At the border we pile out, strapp on our packs and headed for the gate. Now, I've never crossed a border on foot, so I don't know whether or not the, ahem, “system” for letting people into the border crossing at this particular border is typical, but I do know it was pure insanity. Picture this, we get off the bus and walk towards a huge crowd of people simply milling about the gate surrounding the border office. We join the crowd, are sort of confused what everyone is waiting for, and before we know it the guards have opened the gate and every single person is making a mad dash to get through the gate to the office beyond. And I mean a maaaaaad dash.

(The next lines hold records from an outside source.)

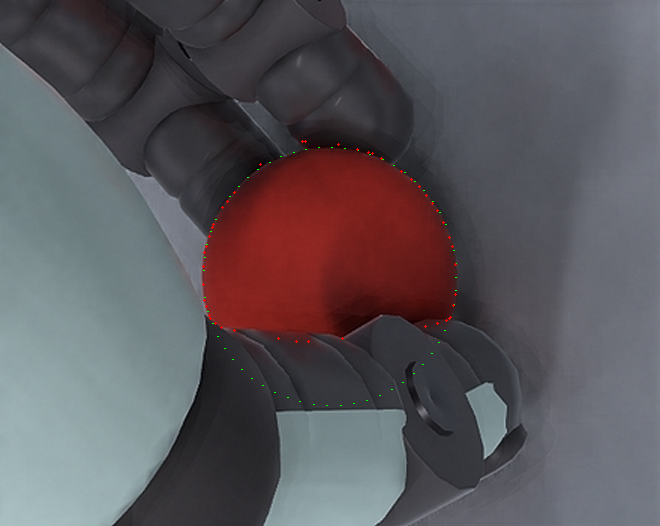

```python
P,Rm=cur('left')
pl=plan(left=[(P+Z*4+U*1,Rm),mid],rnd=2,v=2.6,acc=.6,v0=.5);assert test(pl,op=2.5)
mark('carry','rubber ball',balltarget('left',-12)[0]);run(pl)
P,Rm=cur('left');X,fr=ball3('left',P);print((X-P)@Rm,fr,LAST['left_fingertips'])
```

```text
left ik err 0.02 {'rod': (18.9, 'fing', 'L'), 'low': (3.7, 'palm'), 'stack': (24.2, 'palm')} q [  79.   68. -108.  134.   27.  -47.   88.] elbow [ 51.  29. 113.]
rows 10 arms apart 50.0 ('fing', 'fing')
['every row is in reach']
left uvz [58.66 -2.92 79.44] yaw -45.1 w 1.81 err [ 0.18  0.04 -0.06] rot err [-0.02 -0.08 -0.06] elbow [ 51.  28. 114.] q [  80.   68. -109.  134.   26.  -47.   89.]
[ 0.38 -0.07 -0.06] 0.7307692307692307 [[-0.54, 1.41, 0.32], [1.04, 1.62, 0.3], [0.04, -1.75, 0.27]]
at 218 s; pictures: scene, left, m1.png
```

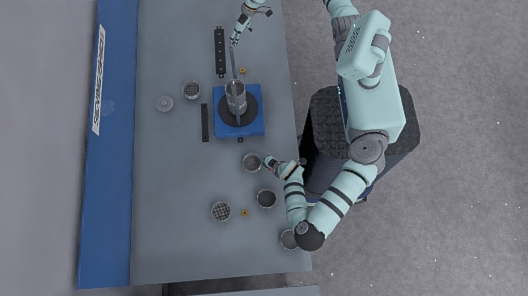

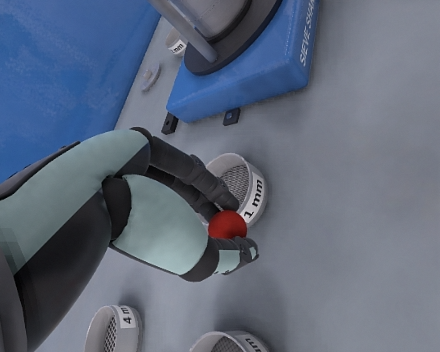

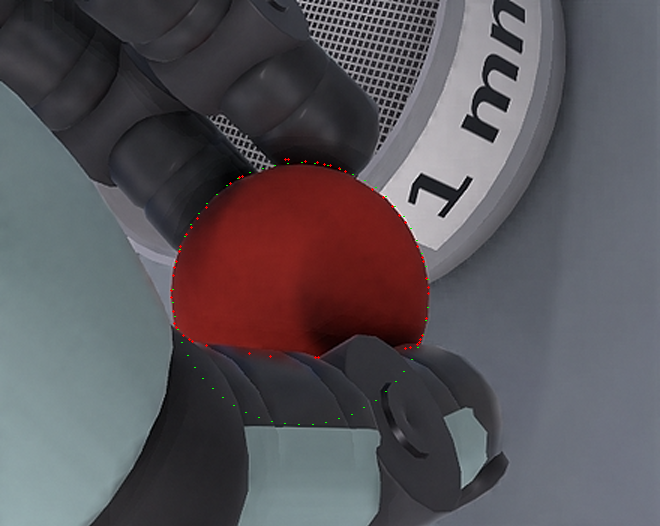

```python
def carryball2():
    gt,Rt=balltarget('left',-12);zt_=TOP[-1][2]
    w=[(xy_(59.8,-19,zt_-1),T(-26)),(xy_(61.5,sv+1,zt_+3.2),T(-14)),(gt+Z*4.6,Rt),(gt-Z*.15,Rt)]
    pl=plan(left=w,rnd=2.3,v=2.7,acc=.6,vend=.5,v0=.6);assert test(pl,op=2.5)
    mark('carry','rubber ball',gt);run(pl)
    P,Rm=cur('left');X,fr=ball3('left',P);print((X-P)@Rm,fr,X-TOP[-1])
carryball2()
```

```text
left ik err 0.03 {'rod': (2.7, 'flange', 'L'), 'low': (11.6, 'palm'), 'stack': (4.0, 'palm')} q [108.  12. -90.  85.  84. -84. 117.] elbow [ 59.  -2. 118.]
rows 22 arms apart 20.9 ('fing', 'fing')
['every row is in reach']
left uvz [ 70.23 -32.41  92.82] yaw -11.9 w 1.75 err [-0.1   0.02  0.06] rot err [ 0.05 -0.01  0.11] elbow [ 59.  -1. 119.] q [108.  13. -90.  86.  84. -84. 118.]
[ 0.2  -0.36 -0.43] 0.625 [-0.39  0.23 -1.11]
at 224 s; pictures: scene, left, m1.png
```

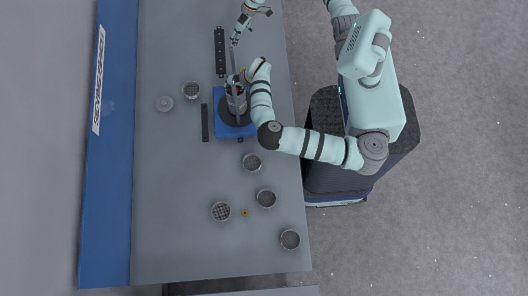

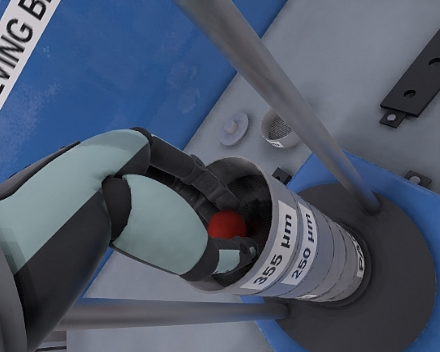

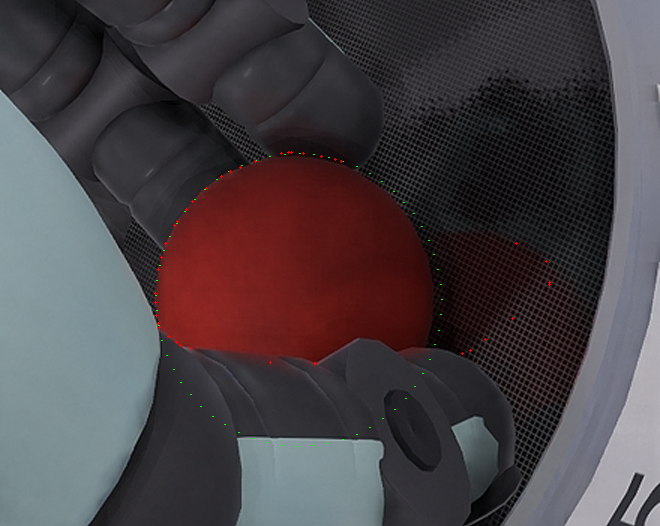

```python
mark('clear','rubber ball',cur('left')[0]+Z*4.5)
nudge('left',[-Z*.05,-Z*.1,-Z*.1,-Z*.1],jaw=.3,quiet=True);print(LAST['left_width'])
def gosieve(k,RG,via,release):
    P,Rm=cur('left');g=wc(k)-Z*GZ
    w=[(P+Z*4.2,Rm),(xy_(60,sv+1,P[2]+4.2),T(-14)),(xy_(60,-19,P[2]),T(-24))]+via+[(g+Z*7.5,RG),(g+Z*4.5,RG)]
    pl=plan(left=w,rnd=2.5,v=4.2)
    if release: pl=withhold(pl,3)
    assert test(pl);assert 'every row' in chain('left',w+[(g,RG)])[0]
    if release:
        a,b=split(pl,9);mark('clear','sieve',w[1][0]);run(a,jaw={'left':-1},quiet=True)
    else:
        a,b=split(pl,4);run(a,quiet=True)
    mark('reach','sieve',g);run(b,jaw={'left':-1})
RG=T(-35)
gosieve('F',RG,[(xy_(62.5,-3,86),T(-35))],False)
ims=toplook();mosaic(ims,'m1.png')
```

Old lady's are clawing their way past young men with huge bags of Kazakhstani goods they'll try to sell over the border, young women made up with enough body glitter and eye shadow to keep a hundred call girls in business for an entire week hold hands as they force their way through the crowd. Now the moment the chaos began COBC charged the gate and made it through to the other side. While she was making her move, my midwestern sensibility was too busy telling me that if everyone would just form a line things would go a lot smoother to kick my butt into gear and get me through the gate. Thirty seconds after the gate was opened, the guards start yelling at everyone to get back. I try to force my way through the gate, but don't make. Just as I'm beginning to silently panic to myself, COBC jogs back to the gate, speaks in purposefully horrible Russian to the guard, saying that I'm her translator and she doesn't know Russian so she can't go without me. Perhaps it was the winning American smiles we both flashed him, perhaps he was was feeling particularly nice that day, whatever it was, he opened the gate just enough to let me through, screaming at the crowd not to move.

Having made it over the first major hurdle, we make our way through the border office, get our passports stamped, change our money, and hop on a bus to the center of Bishkek. Bishkek is a strange but wonderful place. It's smaller than Almaty, less developed, yet holds the title for the Ex-pat Aid Worker Hub of Central Asia. The first person we talked to in the city was a man that approached us as we were studying our Lonely Planet to ask in English “Can I help you?”. He turned out to be a Russian man who lives in Bishkek and works for the UN Development Program. Oh and he went to Columbia Law School. This was only the beginning of our run-ins with ex-pats and aid workers over the next few days. We would later meet a British couple who was simultaneous making first ascents (or climbing as of yet unclimbed mountains) and studying how NGOs factor into stabilization in Central Asia and we would run in the Country Director of Peace Corps Kyrgyzstan at a cafe. In Bishkek we would find a small Lebanese cafe with the world's greatest hummus, a cafe that offers hard cider on tap, and the world's creepiest zoological museum that houses a terrifying number of taxidermied specimens.

After a comfortable first day in Bishkek, and a morning filled with iced coffee and scrambled eggs, we set off for the bus station to make our way to the town of Kochkor which would be our starting part for horse trek through the mountains.